Bueno yo a ella no la conocí, pero sí al fantasma de Julien. Asumo que no era tan mal hombre, sin embargo lo quiero mejor lejos.
Lestat de Lioncourt
Fuera diluviaba. Era la segunda noche
en la cual llovía de ese modo. Temía que fuese el advenimiento de
una tragedia. Las veces que Nueva Orleans se cubría de ese modo, que
sentía la furia huracanada de una tormenta en sus calles, alguien en
mi familia moría. Aún era joven, pero recordaba como había llovido
cuando mi abuela partió en busca de una paz distinta, nueva y dulce.
Ya no tendría que escuchar a los músicos entonando como grillos
canciones absurdas para mantener a raya al Impulsor.
Estaba apoyado en la chimenea de mi
habitación encendiéndome una pipa. Sobre mi despacho había una
taza de chocolate caliente y algunos folios amontonados. Mi letra esa
noche era casi ilegible. Tan sólo eran palabras sueltas llenas de
reproche. Me culpaba a mí mismo de todo lo que estaba sucediendo en
la habitación opuesta a la mía. El pasillo se escuchaba algo
intranquilo. Una enfermera iba y venía buscando al servicio para
conseguir toallas limpias. El doctor cerraba de inmediato la puerta y
se acercaba a la cama de mi hermana. Podía escuchar en las
habitaciones restantes a mis sobrinos llorando. Debí ir a buscarlos,
subirlos a mis piernas y confesarles que todo lo que iba a ocurrir
era un milagro.
Entonces di una calada a mi tabaco y me
acerqué a mi silla, di un sorbo al chocolate y me dije a mí mismo
que era un condenado a muerte. La niña que pronto saldría de su
vientre, llorando y agitándose como un pescado recién capturado,
era mía y fruto de un incesto. Aún así sabía por Lasher que no
era la primera vez que eso sucedía.
Miré a mi alrededor cuando lo sentí
muy cerca de mí. Sonreía satisfecho. Había logrado que yo me
condenase al infierno. Aún así yo no le increpé esta vez. Tan sólo
eché mi espalda hacia atrás y pensé en mi madre, mi abuela, los
libros de la biblioteca de la vieja casa cercana al pantano, la
primera vez que asumí el riesgo de coquetear con “el diablo” y
bailar con él pagando el precio más caro...

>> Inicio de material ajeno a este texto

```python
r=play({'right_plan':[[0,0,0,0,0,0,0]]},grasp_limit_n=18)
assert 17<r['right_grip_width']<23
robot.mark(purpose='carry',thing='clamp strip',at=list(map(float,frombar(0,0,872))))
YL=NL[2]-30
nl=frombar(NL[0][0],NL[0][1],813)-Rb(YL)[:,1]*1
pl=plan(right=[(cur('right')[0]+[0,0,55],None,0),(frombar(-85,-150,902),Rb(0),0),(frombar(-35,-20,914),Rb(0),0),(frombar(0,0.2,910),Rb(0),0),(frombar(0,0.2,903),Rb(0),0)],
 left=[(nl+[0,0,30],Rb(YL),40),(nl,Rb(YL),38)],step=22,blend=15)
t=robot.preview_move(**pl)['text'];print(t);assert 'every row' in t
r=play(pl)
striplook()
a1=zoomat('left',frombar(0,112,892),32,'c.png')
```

—Ve a ver a tu hija—me susurró en
un tono que podría decirse dulce, pero también demasiado burlón.
—¿Cómo has logrado que hiciese tal
cosa?—pregunté tembloroso—. Ni siquiera me atraen las mujeres...
Siento un profundo respeto por ellas, pero...
—Deja de buscarle sentido a todo y ve
a verla. Madre e hija te necesitan—respondió marchándose.
Me quedé allí unos minutos hasta que
un relámpago me sobresaltó y escuché con más fuerza el llanto de
mi hija. No dudé en ir a verla. No dudé en asumir mi condena otra
vez.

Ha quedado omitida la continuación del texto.